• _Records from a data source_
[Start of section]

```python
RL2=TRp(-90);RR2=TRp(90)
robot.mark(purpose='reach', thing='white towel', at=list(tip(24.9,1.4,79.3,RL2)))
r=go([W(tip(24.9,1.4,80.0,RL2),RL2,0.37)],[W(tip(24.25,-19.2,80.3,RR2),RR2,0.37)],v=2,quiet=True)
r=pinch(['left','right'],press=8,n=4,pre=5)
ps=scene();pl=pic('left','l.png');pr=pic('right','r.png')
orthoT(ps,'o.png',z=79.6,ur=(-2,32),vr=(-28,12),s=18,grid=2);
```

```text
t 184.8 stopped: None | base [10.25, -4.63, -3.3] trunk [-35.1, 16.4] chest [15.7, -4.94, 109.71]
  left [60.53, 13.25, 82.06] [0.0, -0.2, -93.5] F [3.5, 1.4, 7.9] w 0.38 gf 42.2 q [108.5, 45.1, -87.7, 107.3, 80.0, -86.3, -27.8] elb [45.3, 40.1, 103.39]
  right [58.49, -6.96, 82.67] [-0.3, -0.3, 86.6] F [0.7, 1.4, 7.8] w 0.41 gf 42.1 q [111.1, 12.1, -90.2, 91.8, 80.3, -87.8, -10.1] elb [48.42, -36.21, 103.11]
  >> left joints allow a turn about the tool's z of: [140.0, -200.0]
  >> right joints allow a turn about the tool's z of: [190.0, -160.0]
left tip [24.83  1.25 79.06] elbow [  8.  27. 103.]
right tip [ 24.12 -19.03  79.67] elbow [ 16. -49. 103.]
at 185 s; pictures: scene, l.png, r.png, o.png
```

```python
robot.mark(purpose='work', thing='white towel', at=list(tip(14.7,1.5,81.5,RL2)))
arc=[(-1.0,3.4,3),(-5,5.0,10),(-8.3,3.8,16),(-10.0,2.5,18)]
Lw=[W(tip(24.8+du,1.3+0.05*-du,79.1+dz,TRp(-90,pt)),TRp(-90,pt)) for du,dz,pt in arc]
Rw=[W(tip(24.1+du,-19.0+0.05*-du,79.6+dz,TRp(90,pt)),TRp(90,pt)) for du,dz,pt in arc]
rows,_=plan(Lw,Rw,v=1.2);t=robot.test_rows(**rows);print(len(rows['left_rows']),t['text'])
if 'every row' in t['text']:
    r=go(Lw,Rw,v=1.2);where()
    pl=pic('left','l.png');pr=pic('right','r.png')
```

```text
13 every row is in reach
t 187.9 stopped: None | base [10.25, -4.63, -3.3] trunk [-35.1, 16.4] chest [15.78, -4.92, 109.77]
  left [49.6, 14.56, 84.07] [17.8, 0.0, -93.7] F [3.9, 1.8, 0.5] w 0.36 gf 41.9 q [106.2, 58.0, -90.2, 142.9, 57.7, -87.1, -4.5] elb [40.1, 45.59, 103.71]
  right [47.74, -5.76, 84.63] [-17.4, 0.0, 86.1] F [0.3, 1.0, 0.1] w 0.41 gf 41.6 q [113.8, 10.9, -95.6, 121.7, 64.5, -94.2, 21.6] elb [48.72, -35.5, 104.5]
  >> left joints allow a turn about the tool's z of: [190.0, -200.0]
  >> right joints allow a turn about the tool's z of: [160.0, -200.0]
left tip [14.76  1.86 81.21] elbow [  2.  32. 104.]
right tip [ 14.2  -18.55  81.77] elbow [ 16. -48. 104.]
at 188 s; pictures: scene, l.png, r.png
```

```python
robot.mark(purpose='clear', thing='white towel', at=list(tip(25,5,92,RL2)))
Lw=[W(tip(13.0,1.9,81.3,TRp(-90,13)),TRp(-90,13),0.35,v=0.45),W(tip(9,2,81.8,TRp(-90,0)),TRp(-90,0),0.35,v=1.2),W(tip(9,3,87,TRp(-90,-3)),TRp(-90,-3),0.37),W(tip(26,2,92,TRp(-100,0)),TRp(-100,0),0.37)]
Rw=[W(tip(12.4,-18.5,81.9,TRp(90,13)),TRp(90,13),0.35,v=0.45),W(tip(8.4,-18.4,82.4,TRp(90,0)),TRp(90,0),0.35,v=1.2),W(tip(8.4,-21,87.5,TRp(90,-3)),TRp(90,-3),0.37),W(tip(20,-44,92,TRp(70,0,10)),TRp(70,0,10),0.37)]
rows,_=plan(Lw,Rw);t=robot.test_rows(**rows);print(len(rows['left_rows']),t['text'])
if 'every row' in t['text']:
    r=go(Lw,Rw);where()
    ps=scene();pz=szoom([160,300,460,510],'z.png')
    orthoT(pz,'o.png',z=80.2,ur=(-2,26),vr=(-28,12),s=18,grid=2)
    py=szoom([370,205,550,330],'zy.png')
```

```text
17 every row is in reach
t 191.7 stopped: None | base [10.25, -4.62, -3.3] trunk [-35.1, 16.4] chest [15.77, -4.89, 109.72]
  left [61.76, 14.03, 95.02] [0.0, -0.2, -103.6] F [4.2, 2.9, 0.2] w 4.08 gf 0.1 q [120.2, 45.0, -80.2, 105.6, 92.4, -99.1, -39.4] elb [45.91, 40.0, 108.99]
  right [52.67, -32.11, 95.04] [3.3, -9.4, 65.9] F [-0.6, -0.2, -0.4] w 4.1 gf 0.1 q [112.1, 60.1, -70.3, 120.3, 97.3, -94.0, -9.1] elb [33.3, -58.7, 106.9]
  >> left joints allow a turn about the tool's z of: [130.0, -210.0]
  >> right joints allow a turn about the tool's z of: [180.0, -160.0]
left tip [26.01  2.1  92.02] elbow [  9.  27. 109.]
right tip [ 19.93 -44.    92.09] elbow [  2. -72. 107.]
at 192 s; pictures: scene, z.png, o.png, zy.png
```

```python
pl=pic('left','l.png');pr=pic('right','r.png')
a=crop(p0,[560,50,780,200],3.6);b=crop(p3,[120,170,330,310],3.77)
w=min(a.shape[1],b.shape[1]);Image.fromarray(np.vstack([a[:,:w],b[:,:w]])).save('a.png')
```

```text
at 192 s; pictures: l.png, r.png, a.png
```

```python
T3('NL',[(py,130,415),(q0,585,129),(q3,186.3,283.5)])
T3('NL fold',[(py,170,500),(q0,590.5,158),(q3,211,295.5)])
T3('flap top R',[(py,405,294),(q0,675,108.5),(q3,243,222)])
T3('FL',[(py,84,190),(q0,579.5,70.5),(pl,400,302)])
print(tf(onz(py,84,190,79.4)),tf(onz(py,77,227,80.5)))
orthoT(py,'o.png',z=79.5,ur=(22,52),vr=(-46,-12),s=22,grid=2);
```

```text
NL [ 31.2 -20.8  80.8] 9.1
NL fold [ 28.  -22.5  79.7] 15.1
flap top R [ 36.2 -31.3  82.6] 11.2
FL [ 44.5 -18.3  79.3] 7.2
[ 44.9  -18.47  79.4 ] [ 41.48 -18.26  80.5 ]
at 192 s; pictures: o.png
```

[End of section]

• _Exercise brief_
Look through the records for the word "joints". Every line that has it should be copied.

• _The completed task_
  >> left joints allow a turn about the tool's z of: [140.0, -200.0]
  >> right joints allow a turn about the tool's z of: [190.0, -160.0]
  >> left joints allow a turn about the tool's z of: [190.0, -200.0]
  >> right joints allow a turn about the tool's z of: [160.0, -200.0]
  >> left joints allow a turn about the tool's z of: [130.0, -210.0]
  >> right joints allow a turn about the tool's z of: [180.0, -160.0]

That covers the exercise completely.